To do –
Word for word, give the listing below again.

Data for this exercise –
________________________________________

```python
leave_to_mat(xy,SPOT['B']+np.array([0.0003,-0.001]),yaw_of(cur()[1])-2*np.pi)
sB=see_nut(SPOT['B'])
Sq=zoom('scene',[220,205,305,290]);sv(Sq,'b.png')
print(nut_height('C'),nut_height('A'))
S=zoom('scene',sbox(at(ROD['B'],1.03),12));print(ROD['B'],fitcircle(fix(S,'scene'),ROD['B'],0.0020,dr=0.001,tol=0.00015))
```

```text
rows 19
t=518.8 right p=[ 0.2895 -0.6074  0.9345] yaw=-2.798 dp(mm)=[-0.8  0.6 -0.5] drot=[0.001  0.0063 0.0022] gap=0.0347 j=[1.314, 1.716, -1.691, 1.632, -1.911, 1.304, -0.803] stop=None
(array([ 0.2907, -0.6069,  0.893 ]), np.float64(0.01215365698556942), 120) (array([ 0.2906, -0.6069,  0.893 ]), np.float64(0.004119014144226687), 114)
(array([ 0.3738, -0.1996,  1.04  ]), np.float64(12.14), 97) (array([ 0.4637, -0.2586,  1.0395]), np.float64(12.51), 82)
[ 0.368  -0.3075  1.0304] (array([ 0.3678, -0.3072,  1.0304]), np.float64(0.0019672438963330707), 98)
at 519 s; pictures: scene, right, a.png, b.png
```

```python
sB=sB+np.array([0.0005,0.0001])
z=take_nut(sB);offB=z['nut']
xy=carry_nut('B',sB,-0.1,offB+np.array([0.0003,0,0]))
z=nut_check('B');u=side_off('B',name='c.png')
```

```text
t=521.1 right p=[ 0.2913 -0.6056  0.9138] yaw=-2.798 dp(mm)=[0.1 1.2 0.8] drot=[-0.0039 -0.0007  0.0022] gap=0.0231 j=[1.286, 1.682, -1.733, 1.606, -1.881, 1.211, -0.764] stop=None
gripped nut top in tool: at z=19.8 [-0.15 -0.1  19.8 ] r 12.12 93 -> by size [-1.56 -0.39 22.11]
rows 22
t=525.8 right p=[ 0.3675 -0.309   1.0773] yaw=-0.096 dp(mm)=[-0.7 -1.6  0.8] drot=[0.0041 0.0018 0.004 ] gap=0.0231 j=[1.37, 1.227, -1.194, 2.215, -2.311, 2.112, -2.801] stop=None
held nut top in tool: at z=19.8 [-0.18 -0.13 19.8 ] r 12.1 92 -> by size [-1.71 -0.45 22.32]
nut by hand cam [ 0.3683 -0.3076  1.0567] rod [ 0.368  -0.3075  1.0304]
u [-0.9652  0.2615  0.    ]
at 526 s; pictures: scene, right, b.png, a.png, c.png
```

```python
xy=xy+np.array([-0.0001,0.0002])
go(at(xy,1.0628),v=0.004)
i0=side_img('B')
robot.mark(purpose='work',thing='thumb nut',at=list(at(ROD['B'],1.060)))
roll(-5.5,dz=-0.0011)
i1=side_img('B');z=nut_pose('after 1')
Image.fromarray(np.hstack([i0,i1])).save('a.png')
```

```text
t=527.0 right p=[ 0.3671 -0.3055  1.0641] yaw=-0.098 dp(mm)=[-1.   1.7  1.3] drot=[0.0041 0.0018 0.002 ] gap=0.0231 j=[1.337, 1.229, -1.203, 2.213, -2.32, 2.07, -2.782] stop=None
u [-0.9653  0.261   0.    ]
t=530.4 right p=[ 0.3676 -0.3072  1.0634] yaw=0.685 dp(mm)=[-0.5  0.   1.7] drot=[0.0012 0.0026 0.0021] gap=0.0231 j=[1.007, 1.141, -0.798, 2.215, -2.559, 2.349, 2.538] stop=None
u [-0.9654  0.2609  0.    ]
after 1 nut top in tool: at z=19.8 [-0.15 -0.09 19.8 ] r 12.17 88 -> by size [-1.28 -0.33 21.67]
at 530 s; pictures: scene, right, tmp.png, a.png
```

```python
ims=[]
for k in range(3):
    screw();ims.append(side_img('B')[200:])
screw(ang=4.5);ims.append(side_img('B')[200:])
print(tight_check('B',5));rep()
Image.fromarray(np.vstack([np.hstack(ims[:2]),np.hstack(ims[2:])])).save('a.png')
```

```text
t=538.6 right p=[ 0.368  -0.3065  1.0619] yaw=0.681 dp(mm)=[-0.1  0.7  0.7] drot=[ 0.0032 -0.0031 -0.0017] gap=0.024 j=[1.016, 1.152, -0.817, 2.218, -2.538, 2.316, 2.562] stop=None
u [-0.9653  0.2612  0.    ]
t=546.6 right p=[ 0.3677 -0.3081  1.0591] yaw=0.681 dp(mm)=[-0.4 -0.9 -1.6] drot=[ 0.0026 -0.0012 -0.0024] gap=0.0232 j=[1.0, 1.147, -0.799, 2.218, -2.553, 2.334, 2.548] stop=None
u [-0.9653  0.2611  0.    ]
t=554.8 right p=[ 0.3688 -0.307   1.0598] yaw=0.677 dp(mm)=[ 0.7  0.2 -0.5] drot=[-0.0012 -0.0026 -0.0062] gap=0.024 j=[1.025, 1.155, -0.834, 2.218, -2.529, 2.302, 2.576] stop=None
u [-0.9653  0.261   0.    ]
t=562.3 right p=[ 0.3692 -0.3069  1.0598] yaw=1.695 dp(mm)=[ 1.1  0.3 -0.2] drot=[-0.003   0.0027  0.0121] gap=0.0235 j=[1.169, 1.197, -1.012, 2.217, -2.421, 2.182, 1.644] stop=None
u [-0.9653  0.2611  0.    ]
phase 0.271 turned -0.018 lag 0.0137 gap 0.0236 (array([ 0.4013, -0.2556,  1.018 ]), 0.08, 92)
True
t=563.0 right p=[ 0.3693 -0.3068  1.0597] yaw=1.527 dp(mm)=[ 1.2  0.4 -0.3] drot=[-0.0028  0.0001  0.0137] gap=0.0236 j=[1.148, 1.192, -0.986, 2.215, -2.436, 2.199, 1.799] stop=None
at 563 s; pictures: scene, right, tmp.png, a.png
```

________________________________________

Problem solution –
```python
leave_to_mat(xy,SPOT['B']+np.array([0.0003,-0.001]),yaw_of(cur()[1])-2*np.pi)
sB=see_nut(SPOT['B'])
Sq=zoom('scene',[220,205,305,290]);sv(Sq,'b.png')
print(nut_height('C'),nut_height('A'))
S=zoom('scene',sbox(at(ROD['B'],1.03),12));print(ROD['B'],fitcircle(fix(S,'scene'),ROD['B'],0.0020,dr=0.001,tol=0.00015))
```

```text
rows 19
t=518.8 right p=[ 0.2895 -0.6074  0.9345] yaw=-2.798 dp(mm)=[-0.8  0.6 -0.5] drot=[0.001  0.0063 0.0022] gap=0.0347 j=[1.314, 1.716, -1.691, 1.632, -1.911, 1.304, -0.803] stop=None
(array([ 0.2907, -0.6069,  0.893 ]), np.float64(0.01215365698556942), 120) (array([ 0.2906, -0.6069,  0.893 ]), np.float64(0.004119014144226687), 114)
(array([ 0.3738, -0.1996,  1.04  ]), np.float64(12.14), 97) (array([ 0.4637, -0.2586,  1.0395]), np.float64(12.51), 82)
[ 0.368  -0.3075  1.0304] (array([ 0.3678, -0.3072,  1.0304]), np.float64(0.0019672438963330707), 98)
at 519 s; pictures: scene, right, a.png, b.png
```

```python
sB=sB+np.array([0.0005,0.0001])
z=take_nut(sB);offB=z['nut']
xy=carry_nut('B',sB,-0.1,offB+np.array([0.0003,0,0]))
z=nut_check('B');u=side_off('B',name='c.png')
```

```text
t=521.1 right p=[ 0.2913 -0.6056  0.9138] yaw=-2.798 dp(mm)=[0.1 1.2 0.8] drot=[-0.0039 -0.0007  0.0022] gap=0.0231 j=[1.286, 1.682, -1.733, 1.606, -1.881, 1.211, -0.764] stop=None
gripped nut top in tool: at z=19.8 [-0.15 -0.1  19.8 ] r 12.12 93 -> by size [-1.56 -0.39 22.11]
rows 22
t=525.8 right p=[ 0.3675 -0.309   1.0773] yaw=-0.096 dp(mm)=[-0.7 -1.6  0.8] drot=[0.0041 0.0018 0.004 ] gap=0.0231 j=[1.37, 1.227, -1.194, 2.215, -2.311, 2.112, -2.801] stop=None
held nut top in tool: at z=19.8 [-0.18 -0.13 19.8 ] r 12.1 92 -> by size [-1.71 -0.45 22.32]
nut by hand cam [ 0.3683 -0.3076  1.0567] rod [ 0.368  -0.3075  1.0304]
u [-0.9652  0.2615  0.    ]
at 526 s; pictures: scene, right, b.png, a.png, c.png
```

```python
xy=xy+np.array([-0.0001,0.0002])
go(at(xy,1.0628),v=0.004)
i0=side_img('B')
robot.mark(purpose='work',thing='thumb nut',at=list(at(ROD['B'],1.060)))
roll(-5.5,dz=-0.0011)
i1=side_img('B');z=nut_pose('after 1')
Image.fromarray(np.hstack([i0,i1])).save('a.png')
```

```text
t=527.0 right p=[ 0.3671 -0.3055  1.0641] yaw=-0.098 dp(mm)=[-1.   1.7  1.3] drot=[0.0041 0.0018 0.002 ] gap=0.0231 j=[1.337, 1.229, -1.203, 2.213, -2.32, 2.07, -2.782] stop=None
u [-0.9653  0.261   0.    ]
t=530.4 right p=[ 0.3676 -0.3072  1.0634] yaw=0.685 dp(mm)=[-0.5  0.   1.7] drot=[0.0012 0.0026 0.0021] gap=0.0231 j=[1.007, 1.141, -0.798, 2.215, -2.559, 2.349, 2.538] stop=None
u [-0.9654  0.2609  0.    ]
after 1 nut top in tool: at z=19.8 [-0.15 -0.09 19.8 ] r 12.17 88 -> by size [-1.28 -0.33 21.67]
at 530 s; pictures: scene, right, tmp.png, a.png
```

```python
ims=[]
for k in range(3):
    screw();ims.append(side_img('B')[200:])
screw(ang=4.5);ims.append(side_img('B')[200:])
print(tight_check('B',5));rep()
Image.fromarray(np.vstack([np.hstack(ims[:2]),np.hstack(ims[2:])])).save('a.png')
```

```text
t=538.6 right p=[ 0.368  -0.3065  1.0619] yaw=0.681 dp(mm)=[-0.1  0.7  0.7] drot=[ 0.0032 -0.0031 -0.0017] gap=0.024 j=[1.016, 1.152, -0.817, 2.218, -2.538, 2.316, 2.562] stop=None
u [-0.9653  0.2612  0.    ]
t=546.6 right p=[ 0.3677 -0.3081  1.0591] yaw=0.681 dp(mm)=[-0.4 -0.9 -1.6] drot=[ 0.0026 -0.0012 -0.0024] gap=0.0232 j=[1.0, 1.147, -0.799, 2.218, -2.553, 2.334, 2.548] stop=None
u [-0.9653  0.2611  0.    ]
t=554.8 right p=[ 0.3688 -0.307   1.0598] yaw=0.677 dp(mm)=[ 0.7  0.2 -0.5] drot=[-0.0012 -0.0026 -0.0062] gap=0.024 j=[1.025, 1.155, -0.834, 2.218, -2.529, 2.302, 2.576] stop=None
u [-0.9653  0.261   0.    ]
t=562.3 right p=[ 0.3692 -0.3069  1.0598] yaw=1.695 dp(mm)=[ 1.1  0.3 -0.2] drot=[-0.003   0.0027  0.0121] gap=0.0235 j=[1.169, 1.197, -1.012, 2.217, -2.421, 2.182, 1.644] stop=None
u [-0.9653  0.2611  0.    ]
phase 0.271 turned -0.018 lag 0.0137 gap 0.0236 (array([ 0.4013, -0.2556,  1.018 ]), 0.08, 92)
True
t=563.0 right p=[ 0.3693 -0.3068  1.0597] yaw=1.527 dp(mm)=[ 1.2  0.4 -0.3] drot=[-0.0028  0.0001  0.0137] gap=0.0236 j=[1.148, 1.192, -0.986, 2.215, -2.436, 2.199, 1.799] stop=None
at 563 s; pictures: scene, right, tmp.png, a.png
```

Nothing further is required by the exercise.